May 20, 10:39PM EDT0
Do you manage to write every day? What do you do when you do not feel like writing?
May 20, 5:53PM EDT0

I now have "work days" and weekends, like people with a 9-to-5 job, mostly because I have a family at home still, and I prefer to write in longer chunks of time. I write most days when kids are in school, but if inspiration strikes, I will pick up my laptop at random times and start letting the ideas flow!

May 20, 6:29PM EDT0
You have published a trilogy of time travel novellas. What’s the difference writing in the shorter or longer forms?
May 18, 11:43PM EDT0

Shorter forms can honestly sometimes be trickier, as you have to tell a believable story with a satisfying conclusion that doesn't seem rushed or forced. In longer forms, you have more room to tell your story. I like doing a mix of both types of writing. It is variety for me, and provides new challenges either way.

May 19, 2:18AM EDT0
What kind of heroes do you enjoy reading in historical romance? What do you think are the qualities a historical romance hero should possess?
May 18, 9:07PM EDT0

I have asked this question to readers before -- what type of heroes they prefer -- and it certainly varies.

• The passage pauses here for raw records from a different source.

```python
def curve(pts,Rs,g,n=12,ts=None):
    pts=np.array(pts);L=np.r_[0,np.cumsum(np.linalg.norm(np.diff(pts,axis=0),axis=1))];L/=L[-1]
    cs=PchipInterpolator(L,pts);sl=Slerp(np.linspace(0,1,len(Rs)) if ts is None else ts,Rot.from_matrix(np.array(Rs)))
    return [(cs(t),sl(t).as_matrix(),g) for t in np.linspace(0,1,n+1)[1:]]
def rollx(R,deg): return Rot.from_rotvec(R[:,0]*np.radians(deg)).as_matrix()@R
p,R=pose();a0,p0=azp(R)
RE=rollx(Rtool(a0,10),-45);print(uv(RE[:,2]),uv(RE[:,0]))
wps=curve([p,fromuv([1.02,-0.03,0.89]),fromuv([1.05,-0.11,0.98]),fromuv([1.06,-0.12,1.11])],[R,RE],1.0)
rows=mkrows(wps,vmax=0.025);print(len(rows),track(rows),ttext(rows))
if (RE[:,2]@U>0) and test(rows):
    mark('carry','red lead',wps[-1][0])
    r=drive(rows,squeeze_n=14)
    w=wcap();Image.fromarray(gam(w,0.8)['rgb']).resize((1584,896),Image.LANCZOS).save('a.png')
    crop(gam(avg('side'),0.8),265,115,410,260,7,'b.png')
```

Some love a charming gentleman; others a brooding, dark hero, and still others a reformed rake. I think no matter the hero, however, he must go on a journey from the beginning of the book to the end, and be believable. He also must be committed to the heroine once they have met, and, in the end, be willing to do whatever it takes to prove his love.

May 19, 2:19AM EDT0
What’s the strangest bit of historical trivia you’ve picked up in your research?
May 18, 12:01PM EDT0

The weirdest research was perhaps learning how head injuries were treated in 16th century Scotland. It wasn’t pretty, to say the least. I'm sure there are others, but nothing immediately comes to mind. I will come back and update if I remember anything else!

May 18, 3:21PM EDT0
If you could time travel, what modern conveniences would you miss most and what would you miss least?
May 18, 10:41AM EDT0

Probably refrigerators, modern plumbing, and electricity -- lights in particular. The least might actually be computer technology. I feel like, as much as it has greatly advanced our world, it has actually taken a lot away from us as well!

May 18, 3:22PM EDT0
Having self-published your books, what has been the most helpful marketing tool you’ve used so far?
May 18, 8:51AM EDT0

To grow your own following through a newsletter list and social media. Don't rely on sites such as Amazon to do the work for you, but have your own followers, particularly a newsletter list.

May 18, 3:22PM EDT0
What is your inspiration behind the ‘Love for All Times’ series. Why time travel? Is there a specific era that you would love to visit?
May 18, 5:58AM EDT0

I always have been fascinated by time travel. I think living in a time there's so much you don't appreciate. To have the opportunity to go back in time with the eyes of someone from the future would be so interesting. I think the time I wrote about -- 16th century Scotland -- is the time I would love to go back to!

May 18, 3:23PM EDT0
Are you ok with endings that do not end happily ever after, or are you a sucker for happy endings?
May 17, 8:30PM EDT0

To me, happily ever after endings are a MUST! I know not everyone agrees, and obviously there are different books for different tastes, but I need a happy ending in the books I read and write.

May 18, 1:15AM EDT0
Have you ever felt like writing a book about fashion design or another non-fiction topic?
May 16, 6:49PM EDT0

I have actually written non-fiction before, but they have been history books as well, so I suppose it is history that pulls me in as much as romance! I have thought about other non-fiction topics to write about, though not fashion design -- I have to admit, it would not be my specialty. But I have considered writing about sports, or a cookbook -- something along those lines.

May 16, 7:21PM EDT0
Do you read any romance novels by other novelists, and if so, do you escape into these idealized fantasies, or read them with a critical eye?
May 16, 10:17AM EDT0

I love reading romance! I try to let go of any critical thoughts and simply enjoy them as a reader, though I certainly will pick out any grammatical errors or proofreading, that kind of thing. More than anything, however, I find myself appreciating the creativity and skill of other authors more than I used to, paying particular attention to the way they weave plots or describe a scene or an action, for example.

May 16, 7:23PM EDT0
Do you do any editing after you receive printed proof copies of your book?
May 16, 8:51AM EDT0

I do tons of editing! I probably edit each book about four times myself before printing, and then it also goes through an editor and proofreader. I do find having a print copy helps me find more errors and pick up more little things, though usually a paper copy will suffice. Once the book is in print, I don't actually read it again unless for some reason it requires further edit.

May 16, 7:24PM EDT0
What are some of the writing habits that have helped you to successfully and consistently publish fiction?
May 16, 5:05AM EDT0

I'm sure different habits work for different authors, but here are a few that work for me:

1. Setting up a schedule. I schedule the year, the month, the week, and the day as each come up. This helps me adhere to deadlines and keeps me on track.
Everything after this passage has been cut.